- Other names: Finlay–Marks syndrome
- Scalp–ear–nipple syndrome is inherited in an autosomal dominant manner.

= Scalp–ear–nipple syndrome =

Scalp–ear–nipple (SEN) syndrome (also known as Finlay–Marks syndrome) is a condition associated with aplasia cutis congenita.

==Presentation==
The key affected features of this condition are described in its name.

Scalp: There are raised nodules over the posterior aspect of the scalp, covered by scarred non-hair-bearing skin.

Ears: The shape of the pinnae is abnormal, with the superior edge of the pinnae being turned over more than usual. The size of the tragus, antitragus and lobule may be small.

Nipples: The nipples are absent or rudimentary. The breasts may be small or virtually absent.

Other features of the condition include:

- Dental abnormalities, such as missing or widely spaced teeth
- Syndactyly, where toes or fingers may be partially joined proximally
- Renal abnormalities, such as renal hypoplasia or pyeloureteral duplication
- Eye abnormalities, such as cataracts, coloboma of the iris, and asymmetric pupils.

==Genetics==
Candidate genes were identified for SEN syndrome by probing gene expression databases using simple descriptors of the main organs affected. SEN syndrome is caused by potassium-channel tetramerization-domain-containing 1 (KCTD1) mutations. Evaluation of ten families affected by SEN syndrome revealed KCTD1 missense mutations in each family tested. All of the mutations occurred in a KCTD1 region encoding a highly conserved bric-a-brac, tram track, and broad complex (BTB) domain that is required for transcriptional repressor activity. The identification of KCTD1 mutations in SEN syndrome reveals a role for this BTB-domain-containing transcriptional repressor during ectodermal development.

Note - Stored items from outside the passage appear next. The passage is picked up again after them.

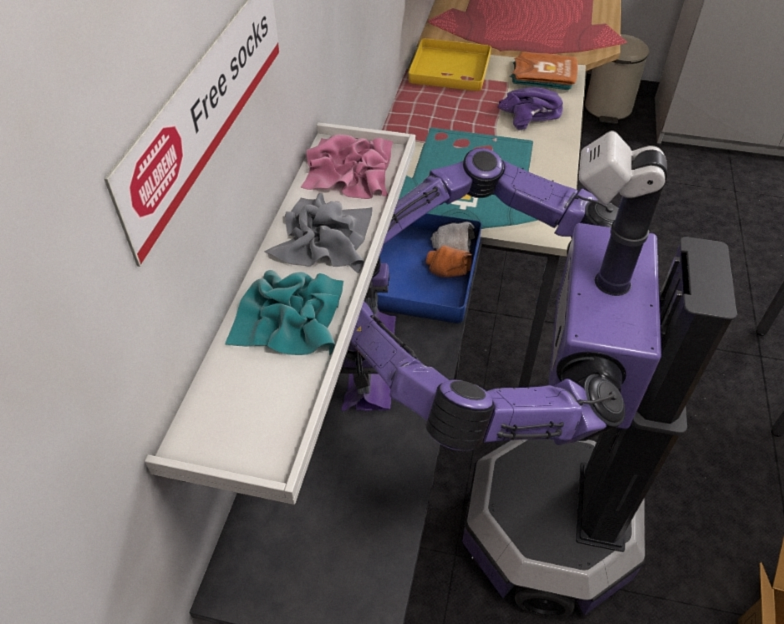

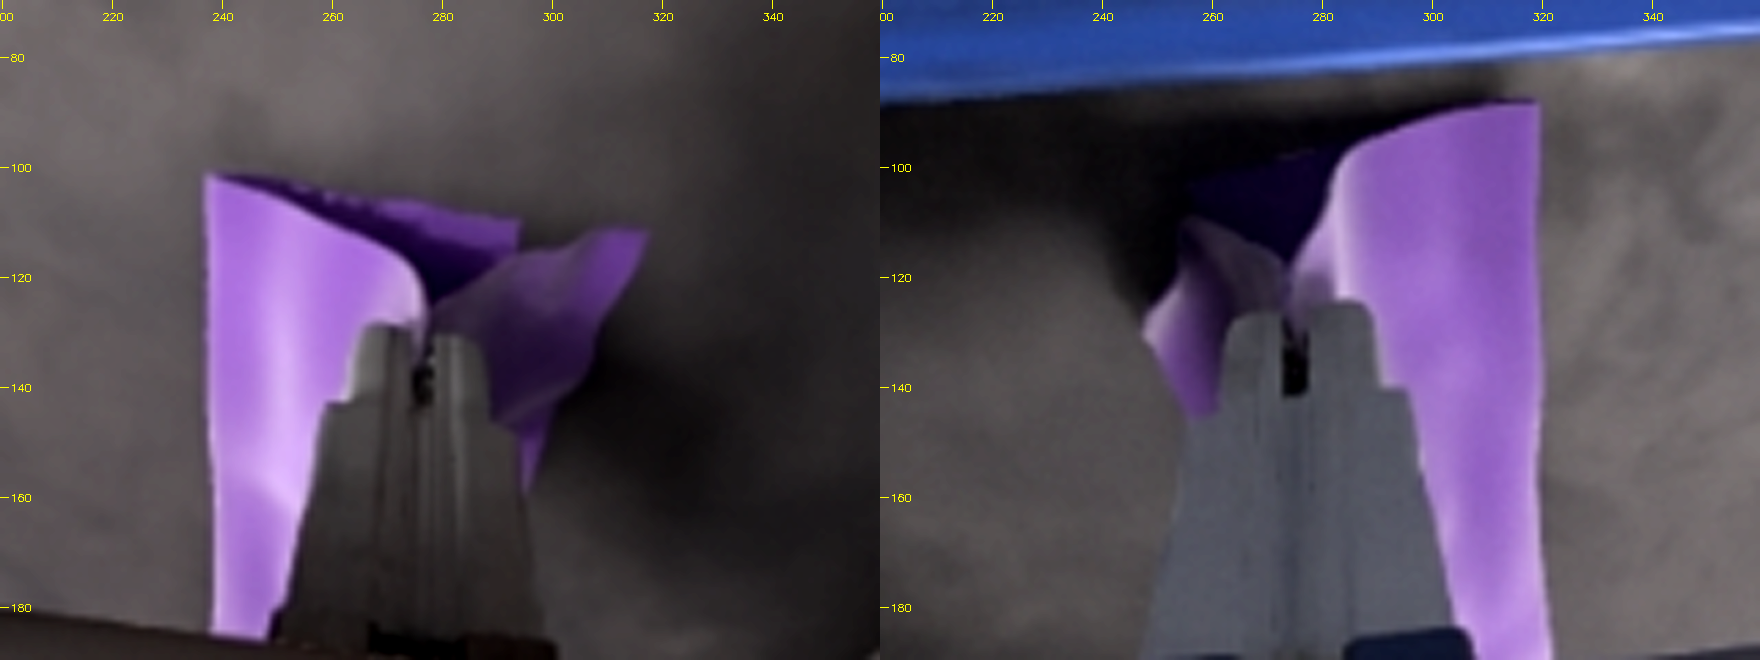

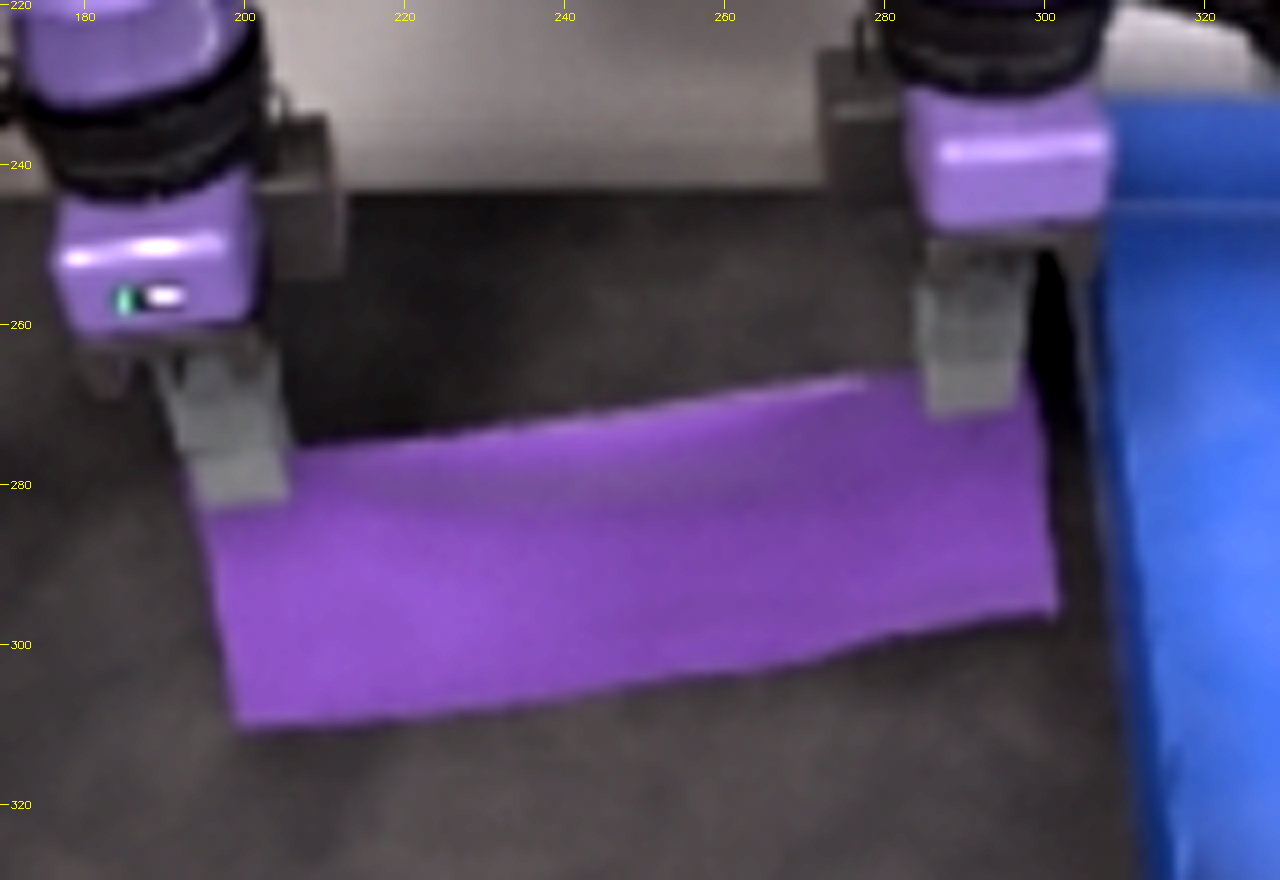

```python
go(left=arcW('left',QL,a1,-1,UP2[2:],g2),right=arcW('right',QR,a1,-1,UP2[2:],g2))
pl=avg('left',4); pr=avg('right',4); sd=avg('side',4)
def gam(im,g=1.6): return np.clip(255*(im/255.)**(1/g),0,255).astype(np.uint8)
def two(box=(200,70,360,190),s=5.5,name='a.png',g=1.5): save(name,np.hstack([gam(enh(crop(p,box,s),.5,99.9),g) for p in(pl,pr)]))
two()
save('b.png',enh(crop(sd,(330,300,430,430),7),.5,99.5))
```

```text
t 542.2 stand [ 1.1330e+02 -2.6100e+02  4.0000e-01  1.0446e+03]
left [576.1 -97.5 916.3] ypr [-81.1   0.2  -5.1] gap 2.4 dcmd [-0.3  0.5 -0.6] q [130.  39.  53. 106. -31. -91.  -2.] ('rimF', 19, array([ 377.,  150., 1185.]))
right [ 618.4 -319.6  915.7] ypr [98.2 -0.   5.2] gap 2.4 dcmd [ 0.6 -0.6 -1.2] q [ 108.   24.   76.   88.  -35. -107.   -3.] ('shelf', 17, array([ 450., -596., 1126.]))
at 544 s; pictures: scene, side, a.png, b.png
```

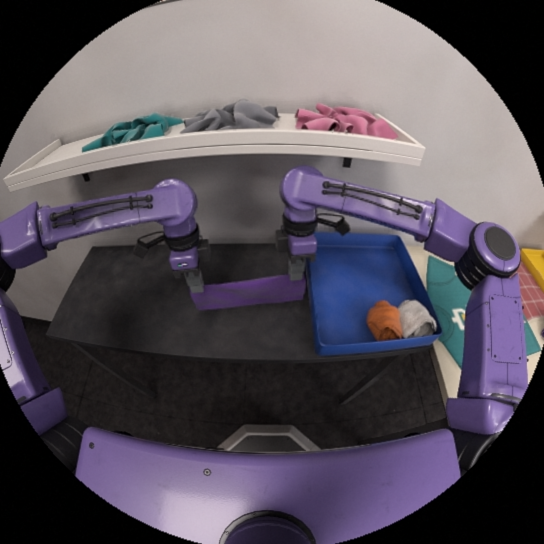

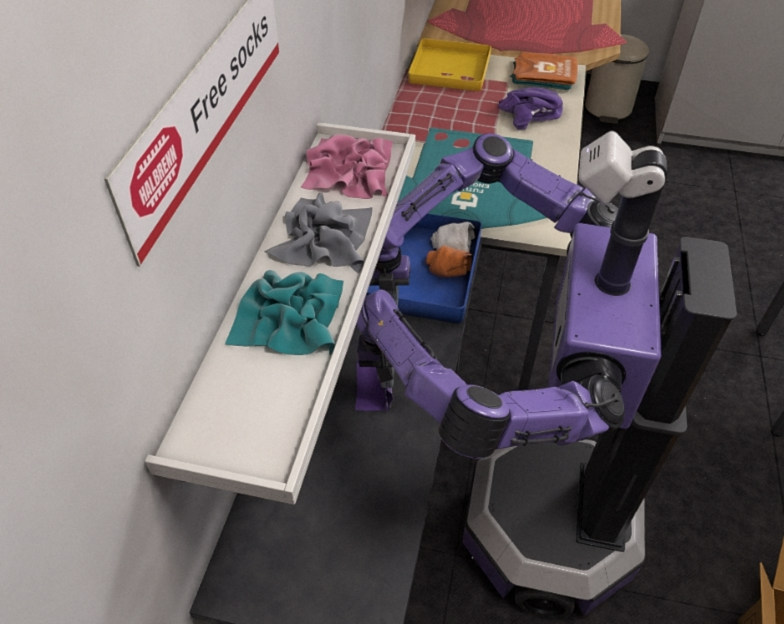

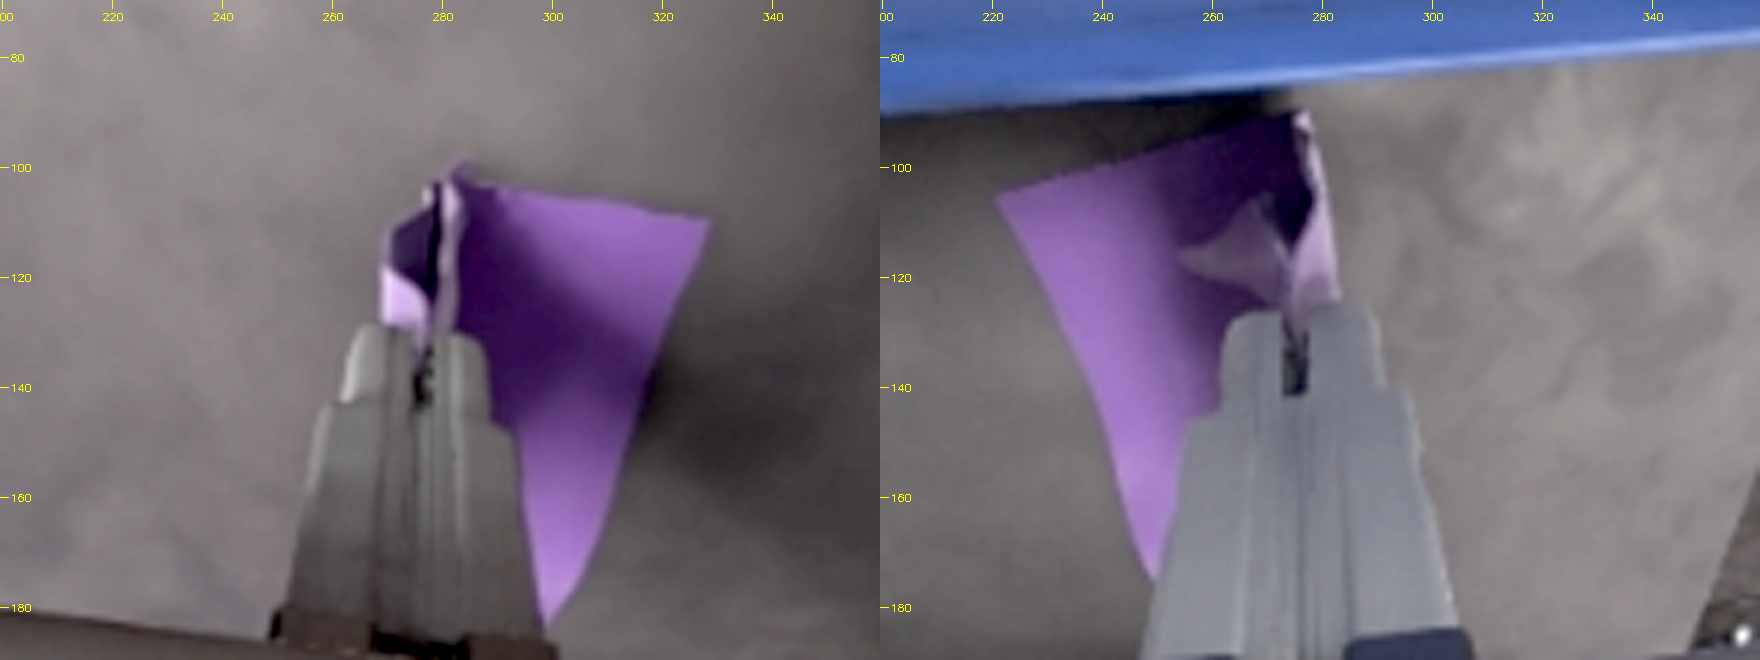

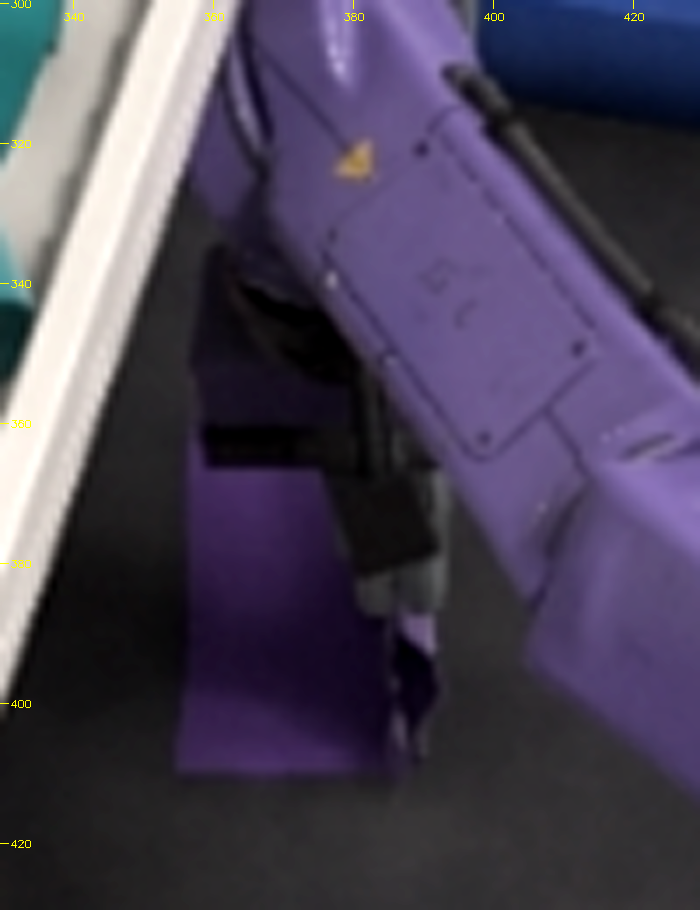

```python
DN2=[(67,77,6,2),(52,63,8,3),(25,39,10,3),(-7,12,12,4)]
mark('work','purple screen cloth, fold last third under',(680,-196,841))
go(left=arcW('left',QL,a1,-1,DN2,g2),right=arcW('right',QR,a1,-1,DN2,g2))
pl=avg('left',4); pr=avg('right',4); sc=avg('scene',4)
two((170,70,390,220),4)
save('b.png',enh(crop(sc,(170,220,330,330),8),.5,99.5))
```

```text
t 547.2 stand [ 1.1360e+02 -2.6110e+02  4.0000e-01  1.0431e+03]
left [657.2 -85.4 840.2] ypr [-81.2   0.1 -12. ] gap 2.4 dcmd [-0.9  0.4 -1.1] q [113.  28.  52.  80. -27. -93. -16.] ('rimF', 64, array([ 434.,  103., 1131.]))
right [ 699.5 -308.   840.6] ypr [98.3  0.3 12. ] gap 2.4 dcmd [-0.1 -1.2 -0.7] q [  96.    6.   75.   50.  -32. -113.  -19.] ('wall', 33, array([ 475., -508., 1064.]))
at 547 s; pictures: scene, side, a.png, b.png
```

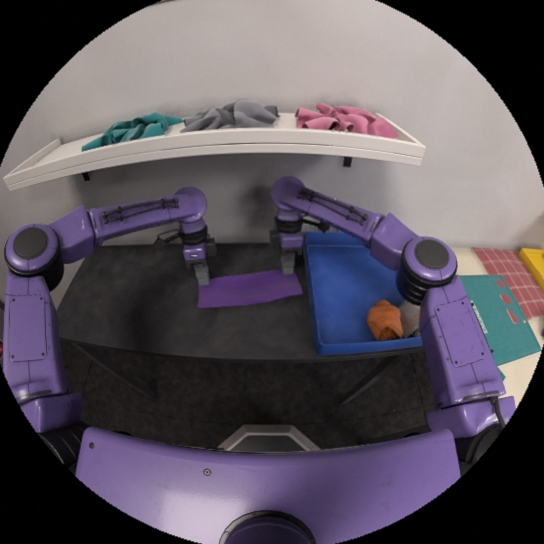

Smaldone et al. have described the molecular basis for the SEN syndrome. Hu et al. have identified a mechanism whereby disease related KCTD1 mutants and AP 2α mutants may work, by disrupting their interaction with the wildtype proteins AP 2α and KCTD1 and by influencing the regulation of the Wnt/β catenin pathway.

===Inheritance===
It is likely that this syndrome is inherited in an autosomal dominant fashion, however, there may be a recessive form with hypotonia and developmental delay.

==Treatment==
A surgical operation has been described for breast reconstruction in a female with SEN syndrome. As the molecular basis of the SEN syndrome has been described, this may point the way to possible therapy in the future.

==Epidemiology==
The original report was of a family in Cardiff, United Kingdom. There are subsequent reports of patients from the US, France, Australia, UAE, India and Cuba.

==Etymology==
The syndrome was first described by Finlay and Marks as "An hereditary syndrome of lumpy scalp, odd ears and absent nipples". It was termed "The Finlay-Marks (S.E.N.) Syndrome" by Aase in 1987, "the Finlay Syndrome" by Le Merrer in 1991, the "Scalp-Ear-Nipple Syndrome" by Edwards in 1994, and "Finlay-Marks Syndrome" by Plessis in 1991. The OMIM number OMIM 181270 was assigned in 1987 by Victor A McKusick with the name "Scalp-Ear-Nipple Syndrome" and alternative names "Finlay-Marks Syndrome" and "SEN Syndrome".